Style: Hard Rock
Release Date: 18 Feb 2022
Sites: Facebook | Instagram
Last January, I asked the genial Chris Franklin of the essential Raised on Rock radio show to pick an album that I'd missed from the previous year. He suggested the Fans of the Dark debut, which was a peach of an album, so I was eager to repeat that question this year. I'll be listening to a couple of albums that he's suggested, one rock and one metal, this month and here's the former. It's not an immense surprise to find that Manic Sinners are released through Frontiers, but they're putting a lot of good music out nowadays and you can hear plenty of it on Chris's show.
The band is based in Romania, though Toni Dijmarescu lives in Germany, and they're a trio with an immense amount of experience. Adrian Igrișan plays drums and keyboards here for the most part, though he's best known as the current lead singer and guitarist for heavy metal band Cargo, who have been rocking Timișoara since 1985. Dijmarescu is a session musician best known for multiple releases by Reșița Rocks and Călin Pop. That leaves Ovidiu Anton on lead vocals, who's newer but would have represented Romania in the Eurovision Song Contest in 2016, had their TV company's debs prompted them to withdraw.
Manic Sinners play a form of hard rock that's obviously rooted in the eighties but with a variety of influences from across the spectrum. The first one that leapt out at me was Whitesnake, because they're here in Anton's vocals and Dijmarescu's guitars, but Europe sprang to mind quickly too and there's often some Dio in Anton's phrasing. It's definitely a commercial sound and, while there are softer songs like Anastasia and Carousel, there are moments where they move closer to the heavy metal border. That's mostly through the guitars of Dijmarescu but surely the heaviest song here is Nobody Moves, in large part because Igrișan contributes a much heavier bass.
I liked the album on a first listen but it didn't knock me out, even though there are a string of good tracks to open things up. However, the more I listened, the better it got. Drifters Union and King of the Badlands aren't just good openers, they're excellent openers, and Under the Gun and Nobody Moves keep growing on me too, to the point where they're clear highlights. Most importantly, the album runs a generous fifty-five minutes but none of the dozen songs here let the side down. Not all are highlights but none are filler and that's impressive on a debut album this long.

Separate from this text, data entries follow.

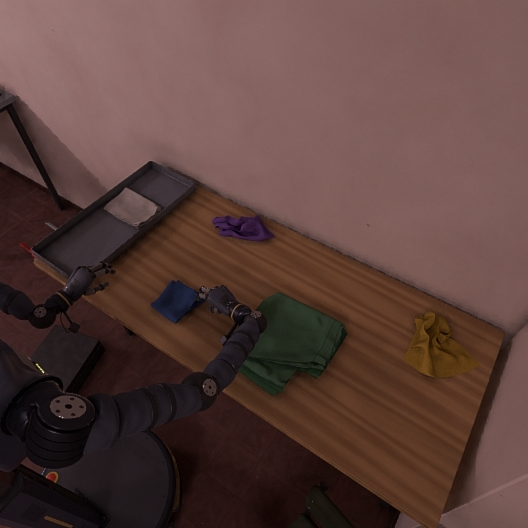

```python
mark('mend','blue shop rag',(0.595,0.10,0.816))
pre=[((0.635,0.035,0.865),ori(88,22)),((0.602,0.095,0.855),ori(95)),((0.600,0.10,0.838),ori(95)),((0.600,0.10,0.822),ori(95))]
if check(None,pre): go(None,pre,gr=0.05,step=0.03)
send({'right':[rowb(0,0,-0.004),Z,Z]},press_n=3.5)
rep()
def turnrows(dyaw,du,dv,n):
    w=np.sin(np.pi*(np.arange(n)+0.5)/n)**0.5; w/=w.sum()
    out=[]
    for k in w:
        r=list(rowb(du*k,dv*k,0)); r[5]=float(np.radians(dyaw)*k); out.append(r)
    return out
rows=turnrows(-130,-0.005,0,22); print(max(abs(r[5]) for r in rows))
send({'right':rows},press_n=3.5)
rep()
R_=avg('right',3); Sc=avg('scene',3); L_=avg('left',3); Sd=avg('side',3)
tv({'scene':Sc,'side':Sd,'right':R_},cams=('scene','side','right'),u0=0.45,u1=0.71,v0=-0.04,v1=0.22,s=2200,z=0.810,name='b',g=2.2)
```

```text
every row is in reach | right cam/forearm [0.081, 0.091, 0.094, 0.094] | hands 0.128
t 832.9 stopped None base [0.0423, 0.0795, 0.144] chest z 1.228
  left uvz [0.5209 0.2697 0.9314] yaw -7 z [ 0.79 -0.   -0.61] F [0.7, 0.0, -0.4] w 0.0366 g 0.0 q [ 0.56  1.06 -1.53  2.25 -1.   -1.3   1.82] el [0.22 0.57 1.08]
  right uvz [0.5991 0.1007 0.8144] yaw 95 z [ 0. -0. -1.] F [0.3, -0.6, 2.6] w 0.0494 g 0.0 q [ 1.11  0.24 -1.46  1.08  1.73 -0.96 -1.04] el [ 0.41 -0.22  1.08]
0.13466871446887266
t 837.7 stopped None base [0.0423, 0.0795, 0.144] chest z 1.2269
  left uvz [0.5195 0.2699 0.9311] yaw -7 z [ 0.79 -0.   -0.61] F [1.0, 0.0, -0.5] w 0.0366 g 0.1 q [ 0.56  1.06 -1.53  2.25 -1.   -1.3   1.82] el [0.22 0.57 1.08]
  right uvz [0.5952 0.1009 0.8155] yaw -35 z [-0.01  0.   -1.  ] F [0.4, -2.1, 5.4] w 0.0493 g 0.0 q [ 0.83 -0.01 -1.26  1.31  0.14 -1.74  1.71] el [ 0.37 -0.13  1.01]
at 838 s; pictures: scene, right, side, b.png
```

Also impressive is how that statement holds true even on the softer songs. Anastasia is a ballad in the style of Europe; Carousel isn't but it's still softer and still more melodic than what's around it; and Crimson Queen is a brief but tasty guitar piece. Even A Million Miles, which starts with a woah and brings it back during the chorus, is solid, though it's almost the epitome of something that I'd expect Chris to like more than me. It's almost textbook melodic rock, the guitars keeping back but always being ready to nudge things forward with a riff, the beat politely urgent, the vocals soaked in soulful vocal fry. There isn't an original bone in its body, but it does what it does well.
And so, while I liked this from my first time through, I like it more with each listen and I'm a few in right now. There's nothing here to challenge the listener. There's little that's particularly original, though songs like Under the Gun and Nobody Moves add some more unusual elements that would never feel right on material that's content with being traditional. The former boasts a delightfully prowling intro and the latter, after another neat intro, includes some fascinating backing vocals in a folky choral style. Mostly, it's just melodic hard rock done right.
So, thanks, Chris once more for picking out another strong one for me. Now I'm looking forward to the other one all the more.